Sunday, October 4, 2015

Fighting the Insanity

I think I'm going to start embracing the value of failure. I don't mean I plan to fail at something and then just let it go. Rather, I want to try things and when they fail (which, in many cases, they most likely will), I want to actually, sanely, reflect on what I learned, what didn't work, what did, and how I can change my attempt the next time to get closer to my goal.

I was reading an article by a fitness trainer. He wrote that people usually don't reach their health goals for two reasons. They either emotionally or mentally won't change their mindset about what is happening and they cling to patterns that aren't working for them. Weight loss is one of my goals (that I've not achieved), but I think this applies to other aspects of my life as well.

I'm not consistent.

My financial situation isn't improving.

My creative goals aren't being met.

My living situation isn't what I want.

My health is not where I want it to be.

The problem is, basically all of these goals tie together. I kind of flail from one to the next, thinking I need to fix that one first. Nothing ever gets solved. I really need to make some serious efforts in figuring out why I'm not achieving my goals and how I can change that. I do know that some patterns are toxic to me and I need to stop letting them happen.

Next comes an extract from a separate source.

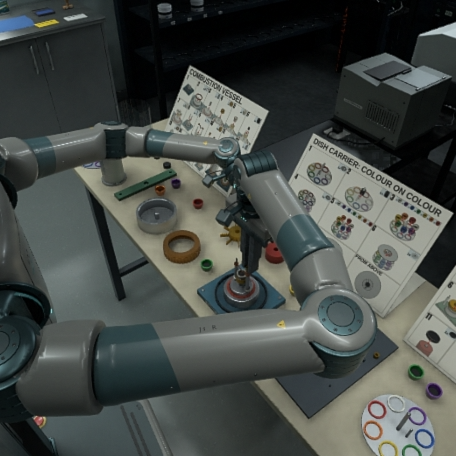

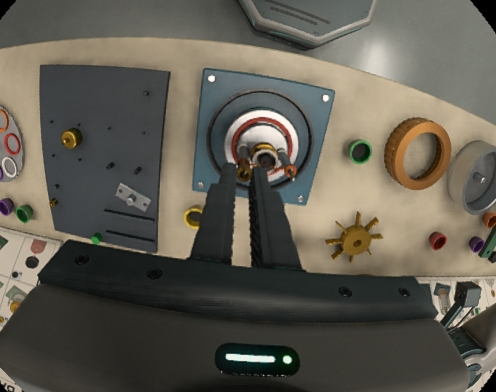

The first pattern is taking advice from other people. For one thing, almost ALWAYS the advice isn't asked for, it's just given. Often, the advice sounded reasonable enough, and as not to insult them, I usually took it. Sometimes, this was just to keep the peace. People who are unsolicited advice givers tend to get really offended when you don't follow along (and then offended at the idea that you realize they are offended) and if this is someone you have to spend any amount of time with, sometimes it was just easier to try it their way. This isn't a good idea though. Even if the people mean well, it's not their body, their mind, their situation, or their life.

I think the best thing I can do here is just tell the people in my life that it isn't that I'm not grateful to you for your ideas, it's just that your ideas don't work for me. They may be great for you, and if they are, by all means, follow them yourself. They didn't work for me. Please don't make other suggestions. I'm a grown woman and I want to figure my shit out myself.  That frees the advice-givers up to figure out their own shit and fix their own lives.

I think the second pattern I need to end is my problem with fixating on absolutes. I even did it in this post. I said I wasn't consistent, but that isn't exactly true. There are some areas where I can be very consistent. I need to examine what makes those areas work where others do not.  Finding a path to better consistency would help a lot.

This is going to be a large, ongoing project for me.